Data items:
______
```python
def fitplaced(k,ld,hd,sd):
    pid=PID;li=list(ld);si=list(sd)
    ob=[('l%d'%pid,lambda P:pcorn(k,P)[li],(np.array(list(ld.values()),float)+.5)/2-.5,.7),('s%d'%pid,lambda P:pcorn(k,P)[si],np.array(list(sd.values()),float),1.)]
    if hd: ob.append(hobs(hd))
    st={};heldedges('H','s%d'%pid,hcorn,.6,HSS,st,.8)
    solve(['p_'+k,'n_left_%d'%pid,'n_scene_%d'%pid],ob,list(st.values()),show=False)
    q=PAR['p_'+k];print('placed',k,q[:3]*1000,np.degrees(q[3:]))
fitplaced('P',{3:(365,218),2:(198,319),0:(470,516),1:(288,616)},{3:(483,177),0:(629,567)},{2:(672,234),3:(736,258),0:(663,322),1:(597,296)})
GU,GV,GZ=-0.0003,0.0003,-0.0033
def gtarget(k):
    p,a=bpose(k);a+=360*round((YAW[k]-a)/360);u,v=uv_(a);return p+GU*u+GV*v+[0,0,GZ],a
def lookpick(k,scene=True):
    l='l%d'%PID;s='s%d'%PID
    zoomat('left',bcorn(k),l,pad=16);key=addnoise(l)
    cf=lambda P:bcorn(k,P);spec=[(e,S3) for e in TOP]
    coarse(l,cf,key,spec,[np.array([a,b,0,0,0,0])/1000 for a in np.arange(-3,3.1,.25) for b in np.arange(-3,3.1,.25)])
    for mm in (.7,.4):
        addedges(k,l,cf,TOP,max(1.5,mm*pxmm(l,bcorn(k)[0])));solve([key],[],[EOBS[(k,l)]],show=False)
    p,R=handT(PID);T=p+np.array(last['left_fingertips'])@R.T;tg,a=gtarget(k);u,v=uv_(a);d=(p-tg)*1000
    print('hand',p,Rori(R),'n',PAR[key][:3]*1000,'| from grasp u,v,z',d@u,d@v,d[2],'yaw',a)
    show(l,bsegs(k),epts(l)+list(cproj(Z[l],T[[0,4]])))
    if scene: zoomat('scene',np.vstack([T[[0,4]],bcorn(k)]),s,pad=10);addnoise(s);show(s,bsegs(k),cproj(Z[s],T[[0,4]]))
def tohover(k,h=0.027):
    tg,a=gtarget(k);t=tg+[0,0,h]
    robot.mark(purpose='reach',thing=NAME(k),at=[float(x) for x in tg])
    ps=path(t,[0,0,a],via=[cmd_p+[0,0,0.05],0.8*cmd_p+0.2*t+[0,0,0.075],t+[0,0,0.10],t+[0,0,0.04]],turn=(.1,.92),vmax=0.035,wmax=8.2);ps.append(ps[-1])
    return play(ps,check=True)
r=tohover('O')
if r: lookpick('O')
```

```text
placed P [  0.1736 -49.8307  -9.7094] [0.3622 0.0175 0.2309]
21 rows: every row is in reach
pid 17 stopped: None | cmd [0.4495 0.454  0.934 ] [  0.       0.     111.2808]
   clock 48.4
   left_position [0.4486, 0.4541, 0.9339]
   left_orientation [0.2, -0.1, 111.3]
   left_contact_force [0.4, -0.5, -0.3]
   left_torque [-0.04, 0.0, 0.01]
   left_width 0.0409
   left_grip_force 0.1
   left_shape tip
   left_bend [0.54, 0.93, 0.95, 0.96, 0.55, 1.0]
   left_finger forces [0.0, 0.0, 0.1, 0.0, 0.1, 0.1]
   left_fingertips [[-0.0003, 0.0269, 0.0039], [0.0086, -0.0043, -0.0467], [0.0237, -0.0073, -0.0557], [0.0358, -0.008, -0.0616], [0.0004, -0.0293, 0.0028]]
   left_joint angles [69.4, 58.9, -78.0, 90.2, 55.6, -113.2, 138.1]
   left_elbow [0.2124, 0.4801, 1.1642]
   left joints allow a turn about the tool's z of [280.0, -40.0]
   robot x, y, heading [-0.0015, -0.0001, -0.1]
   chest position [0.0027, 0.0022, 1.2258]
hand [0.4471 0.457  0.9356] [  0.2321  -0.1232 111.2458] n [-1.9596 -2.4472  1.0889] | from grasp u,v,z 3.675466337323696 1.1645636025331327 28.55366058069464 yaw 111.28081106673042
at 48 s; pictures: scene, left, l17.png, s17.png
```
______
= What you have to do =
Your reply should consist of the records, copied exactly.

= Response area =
```python
def fitplaced(k,ld,hd,sd):
    pid=PID;li=list(ld);si=list(sd)
    ob=[('l%d'%pid,lambda P:pcorn(k,P)[li],(np.array(list(ld.values()),float)+.5)/2-.5,.7),('s%d'%pid,lambda P:pcorn(k,P)[si],np.array(list(sd.values()),float),1.)]
    if hd: ob.append(hobs(hd))
    st={};heldedges('H','s%d'%pid,hcorn,.6,HSS,st,.8)
    solve(['p_'+k,'n_left_%d'%pid,'n_scene_%d'%pid],ob,list(st.values()),show=False)
    q=PAR['p_'+k];print('placed',k,q[:3]*1000,np.degrees(q[3:]))
fitplaced('P',{3:(365,218),2:(198,319),0:(470,516),1:(288,616)},{3:(483,177),0:(629,567)},{2:(672,234),3:(736,258),0:(663,322),1:(597,296)})
GU,GV,GZ=-0.0003,0.0003,-0.0033
def gtarget(k):
    p,a=bpose(k);a+=360*round((YAW[k]-a)/360);u,v=uv_(a);return p+GU*u+GV*v+[0,0,GZ],a
def lookpick(k,scene=True):
    l='l%d'%PID;s='s%d'%PID
    zoomat('left',bcorn(k),l,pad=16);key=addnoise(l)
    cf=lambda P:bcorn(k,P);spec=[(e,S3) for e in TOP]
    coarse(l,cf,key,spec,[np.array([a,b,0,0,0,0])/1000 for a in np.arange(-3,3.1,.25) for b in np.arange(-3,3.1,.25)])
    for mm in (.7,.4):
        addedges(k,l,cf,TOP,max(1.5,mm*pxmm(l,bcorn(k)[0])));solve([key],[],[EOBS[(k,l)]],show=False)
    p,R=handT(PID);T=p+np.array(last['left_fingertips'])@R.T;tg,a=gtarget(k);u,v=uv_(a);d=(p-tg)*1000
    print('hand',p,Rori(R),'n',PAR[key][:3]*1000,'| from grasp u,v,z',d@u,d@v,d[2],'yaw',a)
    show(l,bsegs(k),epts(l)+list(cproj(Z[l],T[[0,4]])))
    if scene: zoomat('scene',np.vstack([T[[0,4]],bcorn(k)]),s,pad=10);addnoise(s);show(s,bsegs(k),cproj(Z[s],T[[0,4]]))
def tohover(k,h=0.027):
    tg,a=gtarget(k);t=tg+[0,0,h]
    robot.mark(purpose='reach',thing=NAME(k),at=[float(x) for x in tg])
    ps=path(t,[0,0,a],via=[cmd_p+[0,0,0.05],0.8*cmd_p+0.2*t+[0,0,0.075],t+[0,0,0.10],t+[0,0,0.04]],turn=(.1,.92),vmax=0.035,wmax=8.2);ps.append(ps[-1])
    return play(ps,check=True)
r=tohover('O')
if r: lookpick('O')
```

```text
placed P [  0.1736 -49.8307  -9.7094] [0.3622 0.0175 0.2309]
21 rows: every row is in reach
pid 17 stopped: None | cmd [0.4495 0.454  0.934 ] [  0.       0.     111.2808]
   clock 48.4
   left_position [0.4486, 0.4541, 0.9339]
   left_orientation [0.2, -0.1, 111.3]
   left_contact_force [0.4, -0.5, -0.3]
   left_torque [-0.04, 0.0, 0.01]
   left_width 0.0409
   left_grip_force 0.1
   left_shape tip
   left_bend [0.54, 0.93, 0.95, 0.96, 0.55, 1.0]
   left_finger forces [0.0, 0.0, 0.1, 0.0, 0.1, 0.1]
   left_fingertips [[-0.0003, 0.0269, 0.0039], [0.0086, -0.0043, -0.0467], [0.0237, -0.0073, -0.0557], [0.0358, -0.008, -0.0616], [0.0004, -0.0293, 0.0028]]
   left_joint angles [69.4, 58.9, -78.0, 90.2, 55.6, -113.2, 138.1]
   left_elbow [0.2124, 0.4801, 1.1642]
   left joints allow a turn about the tool's z of [280.0, -40.0]
   robot x, y, heading [-0.0015, -0.0001, -0.1]
   chest position [0.0027, 0.0022, 1.2258]
hand [0.4471 0.457  0.9356] [  0.2321  -0.1232 111.2458] n [-1.9596 -2.4472  1.0889] | from grasp u,v,z 3.675466337323696 1.1645636025331327 28.55366058069464 yaw 111.28081106673042
at 48 s; pictures: scene, left, l17.png, s17.png
```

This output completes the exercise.